Spring is finally conquering winter’s icy grip, allowing Toledo’s nature lovers to migrate outdoors. Looking to leave the roost and explore, but not sure where to begin? Toledo Naturalists Association takes you under wing with a colorful variety of field trips.

Toledo au natural

“Getting people outdoors and active. That’s the primary way you get people into all this,” says Matt Kemp, Toledo Naturalists president. The group, founded in 1933, with a “focus. . . (of) getting people outside, and getting them participating.” While birding is the primary draw, that’s not all the group offers. “We’ve got expertise and field trips on anything you can think of that has to do with natural history. Our group has a wide range of interests, but our core focus is on the study of natural history, especially the Toledo area.”

Yellow Warbler
Yellow Warbler

The group also takes an active role in education and preservation. “We’ve helped contribute toward acquiring what became the Kitty Todd Preserve in the Oak Openings region. We also have a scholarship fund for student-members studying in the environmental field, and a research fund used to facilitate local research projects.” Kemp says it’s increasingly important to develop and pass on the knowledge of the natural world. “It gives you a sense of place; to learn about that place, and to pass on that knowledge to other people is really what we’re about.”
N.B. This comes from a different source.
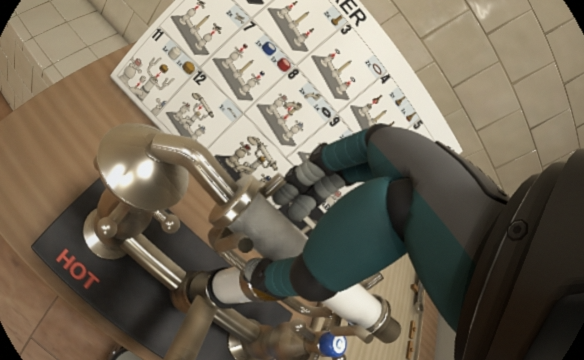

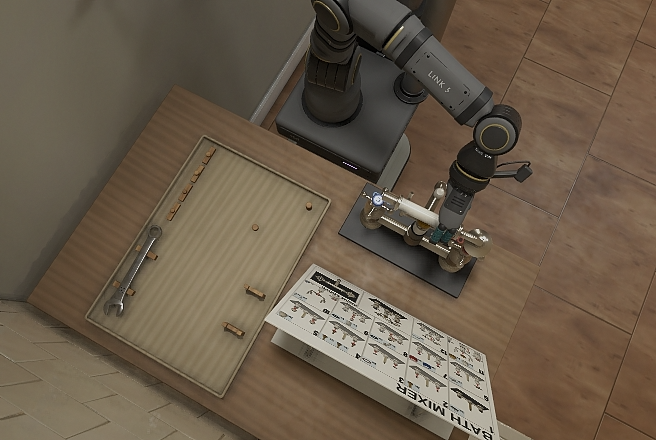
To get involved, Kemp suggests checking out the event calendar on the website or Facebook page. “Come out, join in, and meet folks. If you like it and want to get really involved you can become a member or help run an event. We always welcome ideas for new field trips and new field trip leaders.”

Birds of a feather

In March and April, the group will run two urban birding events focused on locations within the city. “These events are great for newcomers and are a chance to see what’s out there within Toledo’s city limits. Oak Openings and Magee Marsh are nationally known birding locations, but the city itself has a lot of great little parks for birding, too.” Kemp says that over the course of the year, “you can probably see close to 200 species of birds within the city limits.”

Avid naturalists.
Avid naturalists.

Birding is an enjoyable pursuit because “different people are drawn to different aspects of it… birds are incredibly diverse, very colorful. They’re beautiful.” And there’s also a sporting aspect. “Some people like to see how many types of birds they can find on a particular day or in a particular (location). We have a friendly competition event called the North Coast Open in May. You can get a team together and see how many species of birds we can find in 24 hours. We all get together for food afterwards where we compare lists.”

Most importantly, Kemp emphasizes the community aspect. “It’s something you can share with other people— the excitement of getting outside, finding something rare, or really beautiful. It’s a lot of fun.”